It would be wise to run benchmarks against real-world applications written in your language before making a change that will likely increase the memory footprint of those applications. The benefit of such optimizations is highly dependent on many factors including language, compiler/VM, target hardware as well as the kind of workload that is being run (this last piece is why the JVM, for example, has a client and a server mode that utilize different optimizations).

What is it that Java programs do with strings that makes it important to dedicate a word to caching the hash value?

This is not a definitive answer, but besides the "obvious" use of hash codes in application code (hash maps etc.), the JVM internally makes use of string interning to dedupe identical string literals across all loaded classes.

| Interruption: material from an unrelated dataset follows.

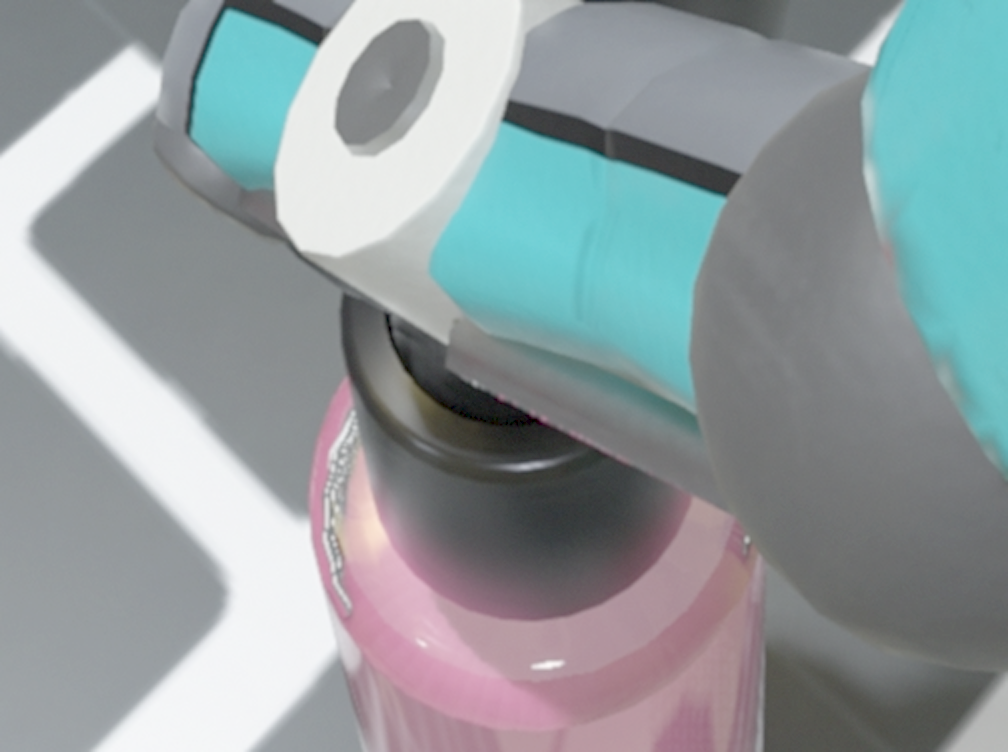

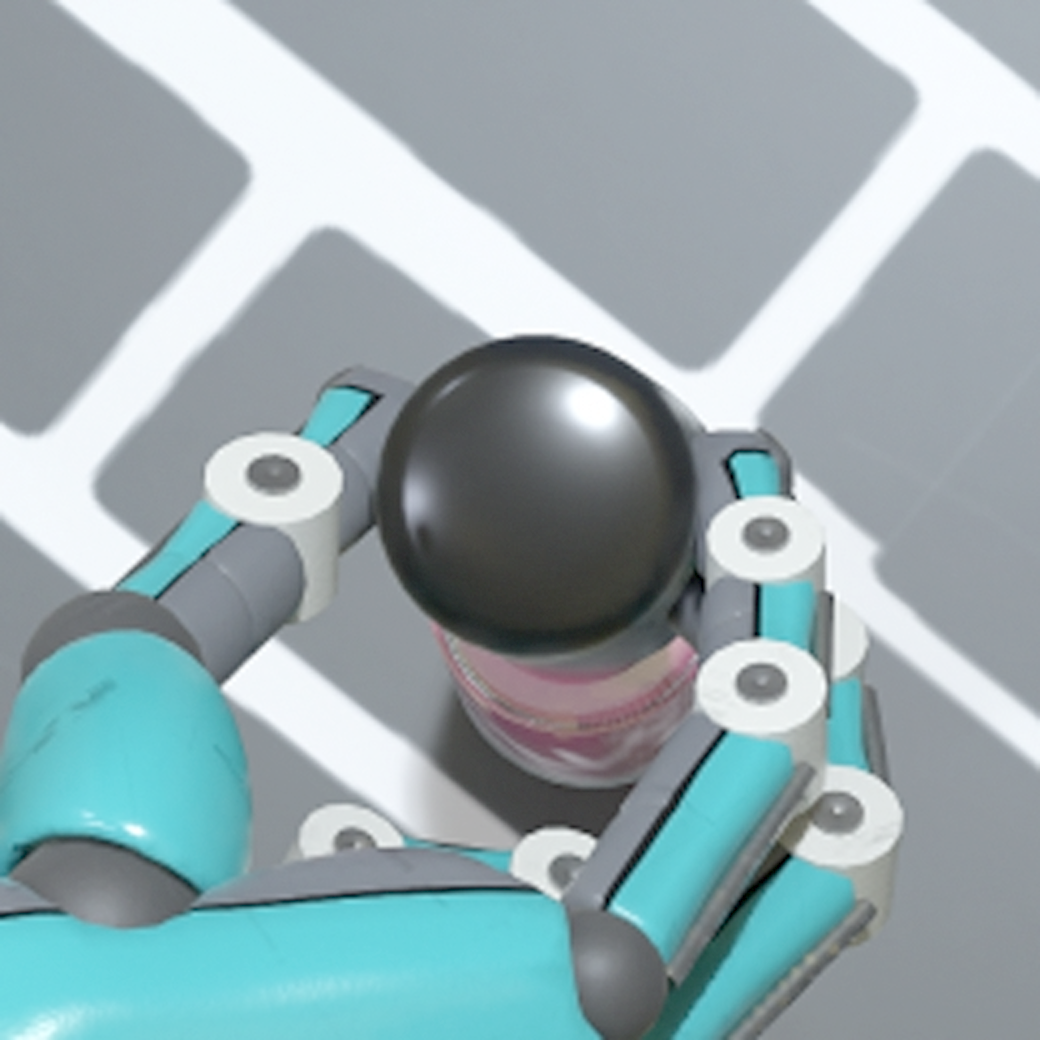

Recent JVMs also support string deduplication within the application heap, and I imagine having a cached hash value makes it much quicker for the GC to identify duplicate strings.

The proposal for string deduplication specifically talks about the motivation for this change:

Many large-scale Java applications are currently bottlenecked on memory. Measurements have shown that roughly 25% of the Java heap live data set in these types of applications is consumed by String objects. Further, roughly half of those String objects are duplicates.

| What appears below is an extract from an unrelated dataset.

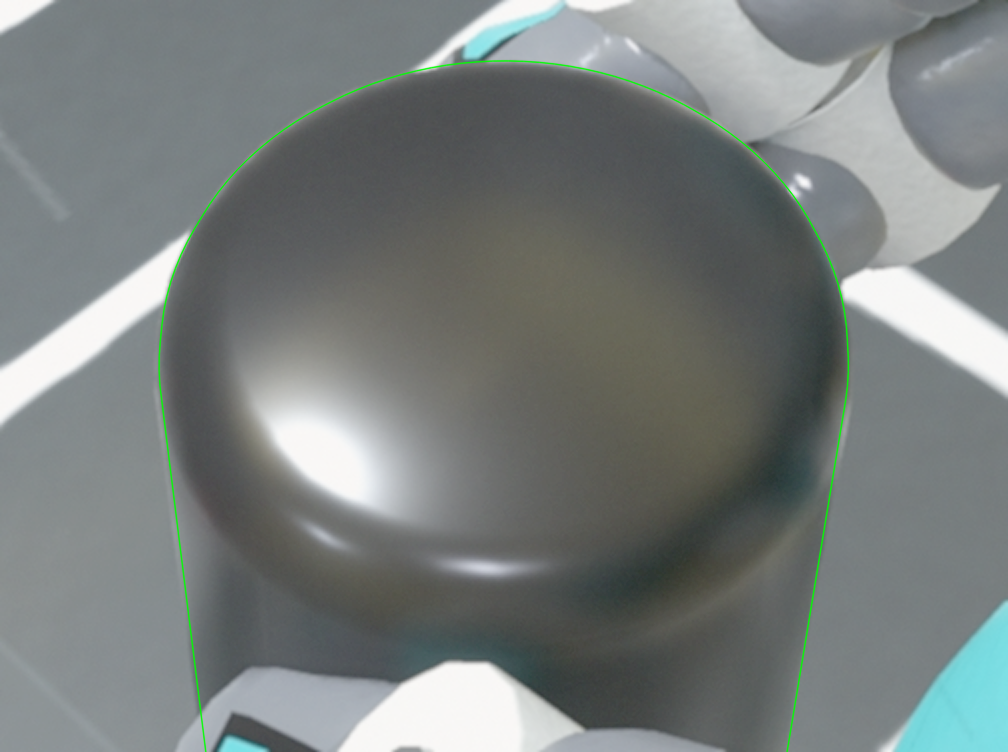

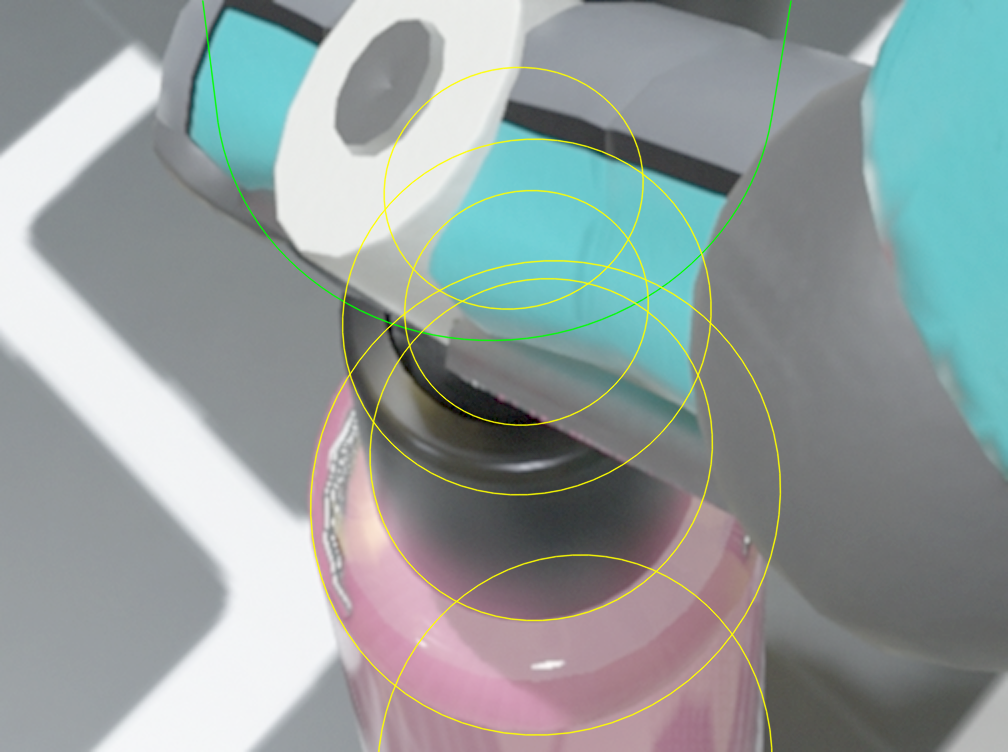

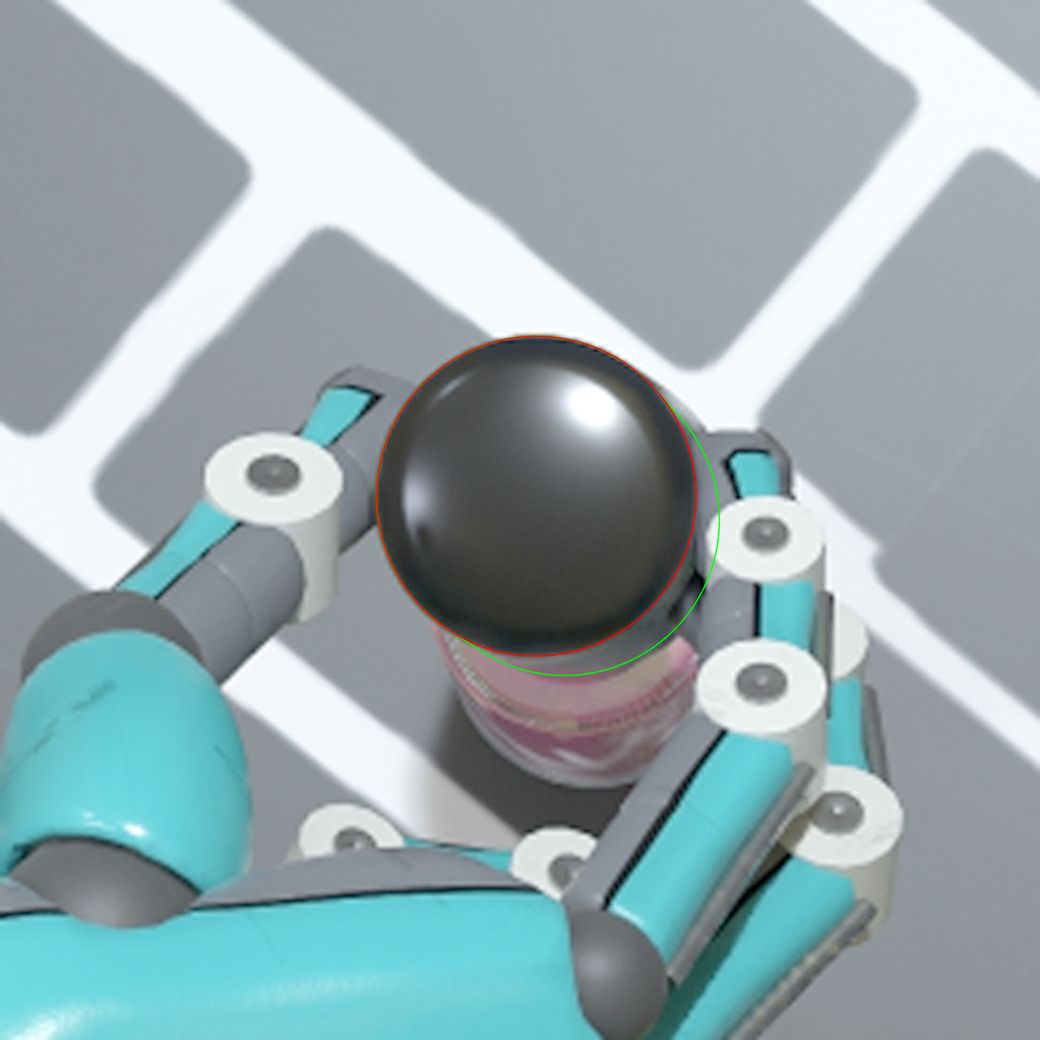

It seems to me that if the same string object (not the same string) is asked for its hash value a large number of times, there is something wrong with the program's approach.

As a language designer/maintainer, you don't really get to choose how other people use your language. There's a lot of "ugly" code in real-world software that we use every single day. If caching the hash code results in a noticeable boost, that may be the "right" decision from a language maintainer's perspective because it's much cheaper than getting everyone to rewrite their code.

It's important to note that just because this made sense for Java doesn't mean that it necessarily makes sense for your language, and the only way to know for sure is to run your own benchmarks.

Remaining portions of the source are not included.